例えば、上述の実施形態では、ドライブプレート41,241に、凸部52a,52b,252を設け、ロックプレート48,248に、係合凹部46,246を設ける場合について説明した。しかしながら、これに限られるものではなく、ロックプレート48,248に凸部52a,52b,252を設け、ドライブプレート41,241に、係合凹部46,246を設けてもよい。
【0094】
また、上述の実施形態では、クラッチ機構4に設けたブレーキバネ70を、外力によってドライブプレート41,241が回転しようとする場合のドライブプレート41,241の回転量を規制する回転量規制部として機能させる場合について説明した。しかしながら、これに限られるものではなく、ロックプレート第2解除凸部49にバネ解除凸部66が乗り上げてしまうことを防止するためにドライブプレート41,241の回転量を規制する回転量規制部を、別途設けてもよい。
【0095】
さらに、上述の第1実施形態のクラッチ機構4に、第1係合孔36a,36b、第2係合孔62a,62b、係合凹部46、ロックプレート第2解除凸部49、および凸部52a,52bを設けた場合について説明した。
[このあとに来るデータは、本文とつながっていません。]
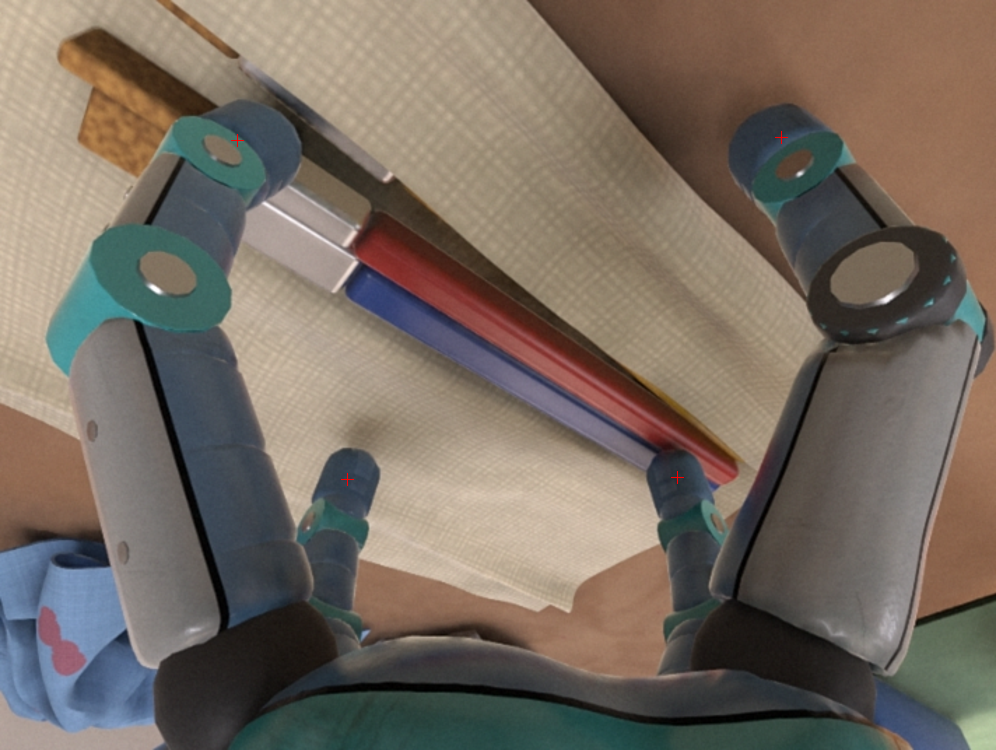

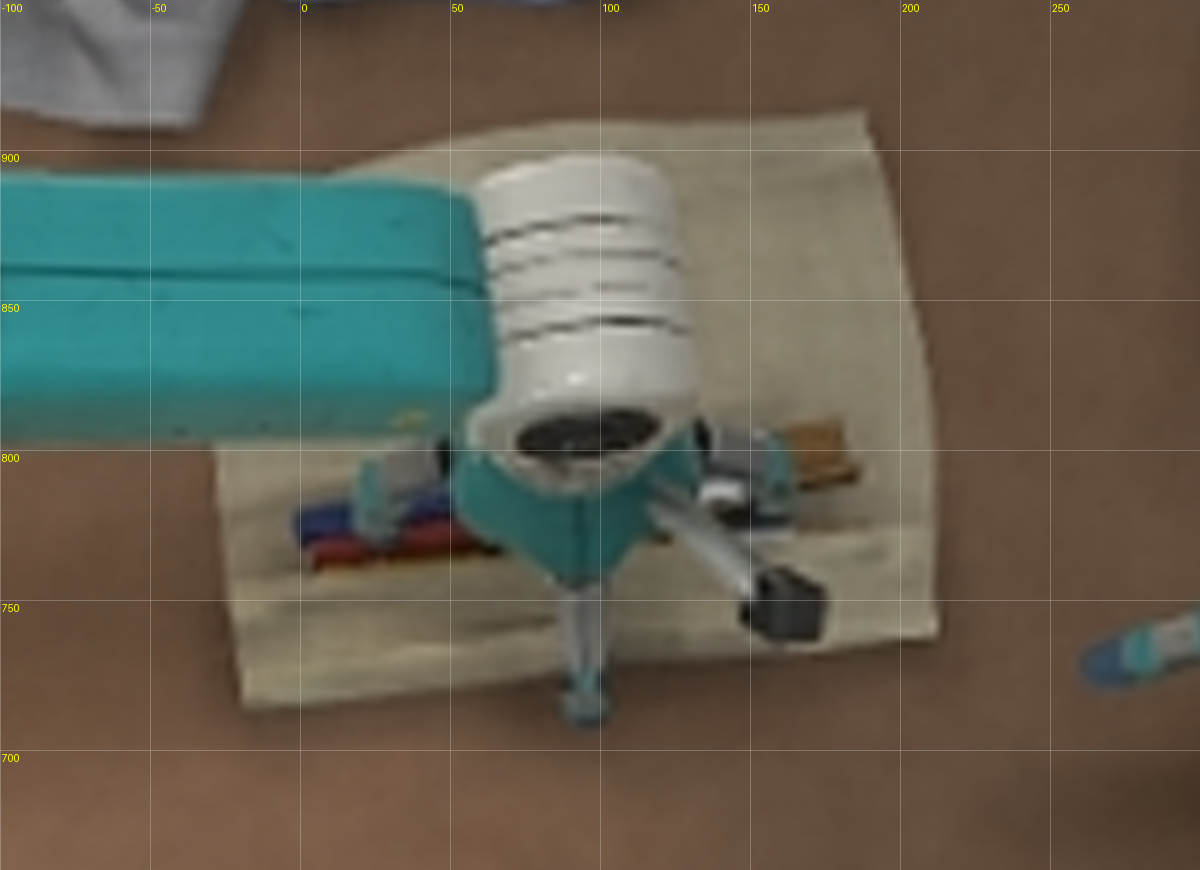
また、上述の第2実施形態のクラッチ機構204に、第1係合孔236、第2係合孔262、係合凹部246、ロックプレート第2解除凸部49、および凸部252をそれぞれ1つずつ設けた場合について説明した。しかしながら、これに限られるものではなく、各々個数は任意に設定することが可能である。
【0096】
また、上述の実施形態では、センターシャフト28に形成された雄ネジ部32にナット33を螺合し、これにより、センターシャフト28からのロックプレート38、ウォームホイール16、およびドライブプレート41の抜けを規制する場合について説明した。しかしながら、センターシャフト28からのロックプレート38、ウォームホイール16、およびドライブプレート41の抜けを規制できればよい。例えば、ナット33に代えてセンターシャフト28にピンや楔を設け、これによって、センターシャフト28からのロックプレート38、ウォームホイール16、およびドライブプレート41の抜けを規制してもよい。
【0097】
さらに、上述の実施形態では、ブレーキバネ70は、略C字状のブレーキ本体71と、ブレーキ本体71の2つの先端にそれぞれ一体成形されている2つの作用部72と、が一体成形されたものである場合について説明した。そして、2つの作用部72は、ブレーキ本体71の先端から径方向内側に、且つ互いに接近する方向に向かって折り返されるように屈曲延出する内側曲折部72aと、内側曲折部72aの先端から径方向外側に、且つ互いに接近する方向に向かって折り返されるように屈曲延出する外側曲折部72bと、外側曲折部72bの先端から互いに離間する方向に向かって折り返されるように屈曲延出する折り返し部72cと、が一体成形されたものである場合について説明した。
しかしながら、これに限られるものではなく、ブレーキバネ70は、軸方向からみて略C字状に形成され、その開口にドライブプレート41の他方の凸部52b、または凸部252が介在していればよい。また、バネ解除凸部66が当接することにより、ウォームホイール16と一体となってブレーキバネ70が回転するように形成されていればよい。